If you were a hired gun for one of the candidates in this year's presidential election, what advice would you give each candidate?
I'm especially curious to see what suggestions Kossacks might have for McCain.
I'll start things off...
Shadowy, ethically dubious campaign adviser Tosser offers some '08 tips for Sen. Barack Obama:
Dump your "50 State" strategy like a live hand grenade if you don't see dramatic improvement in longshot state poll numbers very quickly. Texas isn't going to go your way. Sorry.
Too late for this one, but you shouldn't have referred to a "50 State" strategy when what you're really pursuing is simply an expanded electoral map. By doing so, you run the risk of looking weak when you follow my previous advice and pull resources out of hopeless states.
While your "working class white voter" problem is overstated, your trouble with older voters is not. Show the 65 and older set a little more attention. McCain may be one of them, but I doubt too many seniors are chomping at the bit to "reform" Social Security or are willing to go along with McCain's privitization agenda out of generational solidarity.
Don't be afraid to show off your kids. The insane level of cuteness will help with older women. Trust me on this one.
Hit McCain hard on vererans' issues. McCain doesn't handle criticism of any kind well, and he's especially defensive in this area, as evidenced by his Incredible Hulk impersonation after you called him out on his Webb GI Bill position.
You're 100% right in your belief that some of your peers dishonor the flag when they wear it on their lapels as they walk into the Senate chamber to cast votes that screw veterans. You're also right in your belief that you don't have to dress up like Uncle Sam to be a patriot. Having said that, just wear the damn pin.

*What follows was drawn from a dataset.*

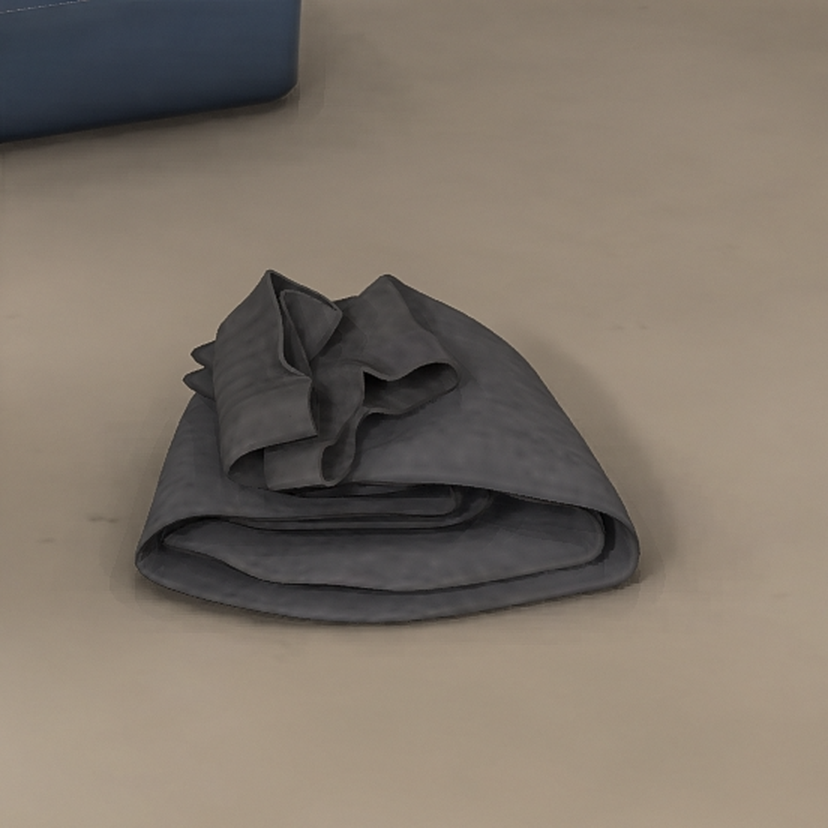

No more rejecting, no more denouncing.
Now, the fun part. Tosser's advice to Sen. John McCain:
Make nice with the conservative media. I know this is difficult, since many of them hate your guts, but you's be surprised how far a little ass kissing can go in smoothing out a candidate's relationship with reporters, talking heads and pundits. After all, it worked on the MSM.

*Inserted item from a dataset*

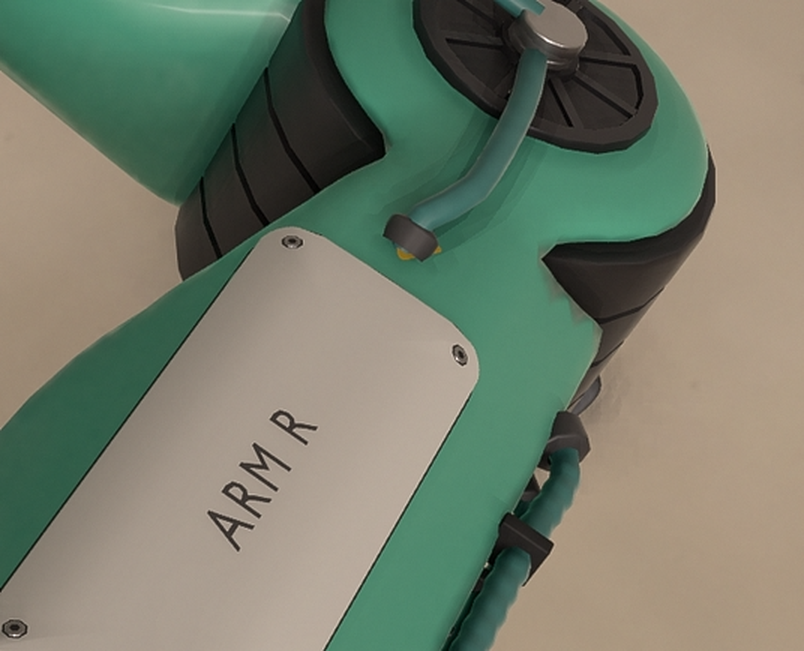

Once you and the right wing media agree to get on the same page, pick a narrative about your opponent and stick with it. Is he an effete, cork sniffing limousine liberal? A slick, coke sniffing black hustler? A radical cracker snuffing "Barack X"? You can try to paint Obama as any of the current caricatures floating around the conservative media, but trying to tar him as all three will simply create cognitive dissonance.
Obama's associations with controversial people are not helpful to his campaign, but they're not his fatal Achilles heel, either. Wright broke way too early and there's not very much linking Obama to Rezko or Ayers. Tread this ground with caution, especially with the Wright stuff. The MSM is extremely sensitive to accusations of race baiting, and there is a real danger of having overly provocative ads backfire.
Get a massage. Pick up some Wes Montgomery records. Squeeze a stress ball. Meditate. Do whatever you have to do to get your temper under control. The MSM may like your barbecues, war stories and jokes, but that won't stop them from jumping on you if you have one of the spectacular meltdowns you're famous for out on the trail. This is a Presidential election, and your base couldn't cover for you even if they wanted to. One word: "Youtube".